Ландау до своего ареста переехал в Москву и возглавил теоретическую группу нового института Капицы. В день его ареста, 28 апреля 1938 г., Капица написал Сталину письмо с просьбой об освобождении. Он указывал, что Ландау и Фок — два самых сильных советских теоретика и что их потеря будет очень ощутимой как для Института, так и для советской и мировой науки. «Конечно, ученость и талантливость, как бы велики они ни были, не дают права человеку нарушать законы своей страны, и, если Ландау виноват, он должен ответить, — продолжал Капица. — Но я очень прошу вас, ввиду его исключительной талантливости, дать соответствующие указания, чтобы к его делу отнеслись очень внимательно». Письмо Капицы было и смелым, и умным. Он объяснил, каким образом Ландау мог нажить себе врагов: «…Следует учесть характер Ландау, который, попросту говоря, скверный, — писал Капица. — Он задира и забияка, любит искать у других ошибки и когда находит их, в особенности у важных старцев, вроде наших академиков, то начинает непочтительно дразнить»{201}. Капица продолжал прилагать усилия, чтобы защитить Ландау, который был освобожден ровно через год после своего ареста. Капице пришлось написать короткое письмо на имя Л.П. Берии, нового главы НКВД, в котором он поручился за лояльное поведение Ландау{202}.

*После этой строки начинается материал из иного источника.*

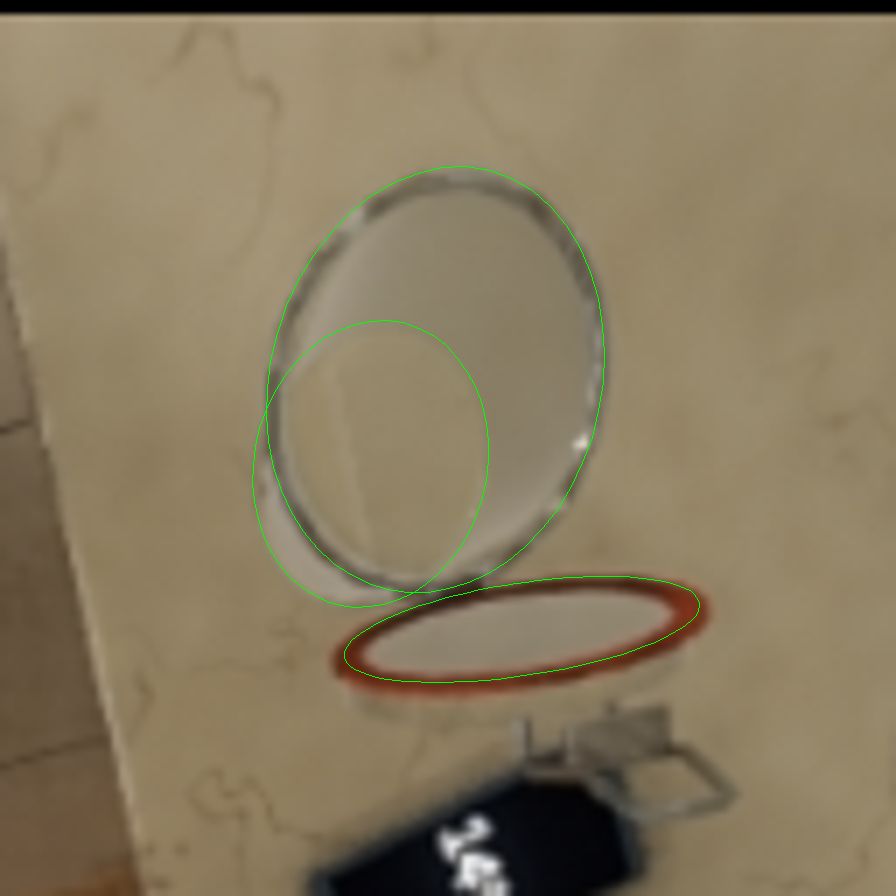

Шубникова, Розенкевича и Горского расстреляли 8, 9 и 10 ноября 1937 г.{203} Лейпунский был арестован в июле 1938 г. и освобожден месяцем позже. Обреимов, которого арестовали тоже в 1938 г., благодаря усилиям Капицы был выпущен на свободу в мае 1941 г. Вайсберга и Хаутерманса передали в руки гестапо вскоре после заключения в августе 1939 г. советско-германского пакта{204}. Результаты проведенной в институте чистки оказались сокрушительными: потенциал УФТИ необычайно понизился, и он утратил то положение исследовательского центра, о котором мечтали ведущие ученые несколькими годами ранее. В канун открытия деления ядер советские руководители разрушили один из наиболее важных физических институтов страны.
V
В начале и середине 30-х годов ведущие физические институты были частью сети научно-исследовательских институтов в структуре промышленных комиссариатов. Академия наук не имела в своем составе ни одного большого физического института. В начале 30-х годов Георгий Гамов попытался создать Институт теоретической физики на базе физического отдела Ленинградского физико-математического института, но Иоффе и Рождественский подавили его инициативу. Все же в результате возникшей дискуссии Академия наук в 1932 г. предложила организовать физический институт Сергею Вавилову{205}. (Сергей Вавилов — брат Николая Вавилова, всемирно известного генетика и растениевода, который был главной мишенью нападок Лысенко. Николая Вавилова арестовали в 1940 г., и он умер в тюрьме в январе 1943 г.) Вавилов, интересы которого были связаны с явлениями люминесценции и природой света, был одаренным организатором и намеревался превратить маленький физический отдел, где работала группа исследователей, в большой институт. Проблематика исследований института охватывала бы все важные области физики. Когда в 1934 г. Академия переехала в Москву, физический отдел, руководимый Вавиловым, переместился туда вместе с ней и стал отдельным институтом — Физическим институтом Академии наук (ФИАН). Многие ведущие физики Москвы, включая Мандельштама и Тамма, вошли в его штат{206}.
Поскольку Вавилов хотел, чтобы его институт занимался исследованиями наиболее важных областей физики, он уговорил некоторых из своих молодых сотрудников, в том числе Павла Черенкова и Илью Франка, начать работать в области ядерной физики. По предложению Вавилова Черенков исследовал люминесценцию растворов солей урана, возникающую под действием гамма-лучей. При этом он открыл «черенковское излучение» — голубое свечение, испускаемое под действием пучка высокоэнергичных заряженных частиц, проходящих через прозрачную среду, подобно головной волне, образующейся при движении судна по воде. Тамм и Франк вскоре развили теорию, объясняющую данный эффект. За эту работу в 1958 г. они с Черенковым получили Нобелевскую премию по физике{207}.[47]